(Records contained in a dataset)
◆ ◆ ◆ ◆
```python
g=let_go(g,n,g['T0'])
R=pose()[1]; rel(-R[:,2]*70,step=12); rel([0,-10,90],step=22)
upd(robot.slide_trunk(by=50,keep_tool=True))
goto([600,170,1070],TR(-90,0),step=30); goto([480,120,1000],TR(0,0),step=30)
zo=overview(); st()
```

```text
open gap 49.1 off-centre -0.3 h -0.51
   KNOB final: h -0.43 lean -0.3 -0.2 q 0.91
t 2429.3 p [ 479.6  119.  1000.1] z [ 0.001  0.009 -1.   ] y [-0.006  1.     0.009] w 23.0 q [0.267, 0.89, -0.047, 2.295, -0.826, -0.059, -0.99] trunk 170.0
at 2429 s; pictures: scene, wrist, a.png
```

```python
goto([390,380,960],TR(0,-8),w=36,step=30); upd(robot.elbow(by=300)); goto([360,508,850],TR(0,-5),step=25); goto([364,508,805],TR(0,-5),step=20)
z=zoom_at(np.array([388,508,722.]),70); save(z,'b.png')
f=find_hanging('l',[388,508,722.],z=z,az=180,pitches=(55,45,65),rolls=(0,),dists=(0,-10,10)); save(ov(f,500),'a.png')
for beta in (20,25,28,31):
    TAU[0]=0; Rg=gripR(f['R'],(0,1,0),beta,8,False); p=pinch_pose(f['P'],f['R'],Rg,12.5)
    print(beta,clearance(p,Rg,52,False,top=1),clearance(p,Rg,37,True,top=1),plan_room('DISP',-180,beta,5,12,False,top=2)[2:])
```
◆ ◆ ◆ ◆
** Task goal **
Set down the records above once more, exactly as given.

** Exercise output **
```python
g=let_go(g,n,g['T0'])
R=pose()[1]; rel(-R[:,2]*70,step=12); rel([0,-10,90],step=22)
upd(robot.slide_trunk(by=50,keep_tool=True))
goto([600,170,1070],TR(-90,0),step=30); goto([480,120,1000],TR(0,0),step=30)
zo=overview(); st()
```

```text
open gap 49.1 off-centre -0.3 h -0.51
   KNOB final: h -0.43 lean -0.3 -0.2 q 0.91
t 2429.3 p [ 479.6  119.  1000.1] z [ 0.001  0.009 -1.   ] y [-0.006  1.     0.009] w 23.0 q [0.267, 0.89, -0.047, 2.295, -0.826, -0.059, -0.99] trunk 170.0
at 2429 s; pictures: scene, wrist, a.png
```

```python
goto([390,380,960],TR(0,-8),w=36,step=30); upd(robot.elbow(by=300)); goto([360,508,850],TR(0,-5),step=25); goto([364,508,805],TR(0,-5),step=20)
z=zoom_at(np.array([388,508,722.]),70); save(z,'b.png')
f=find_hanging('l',[388,508,722.],z=z,az=180,pitches=(55,45,65),rolls=(0,),dists=(0,-10,10)); save(ov(f,500),'a.png')
for beta in (20,25,28,31):
    TAU[0]=0; Rg=gripR(f['R'],(0,1,0),beta,8,False); p=pinch_pose(f['P'],f['R'],Rg,12.5)
    print(beta,clearance(p,Rg,52,False,top=1),clearance(p,Rg,37,True,top=1),plan_room('DISP',-180,beta,5,12,False,top=2)[2:])
```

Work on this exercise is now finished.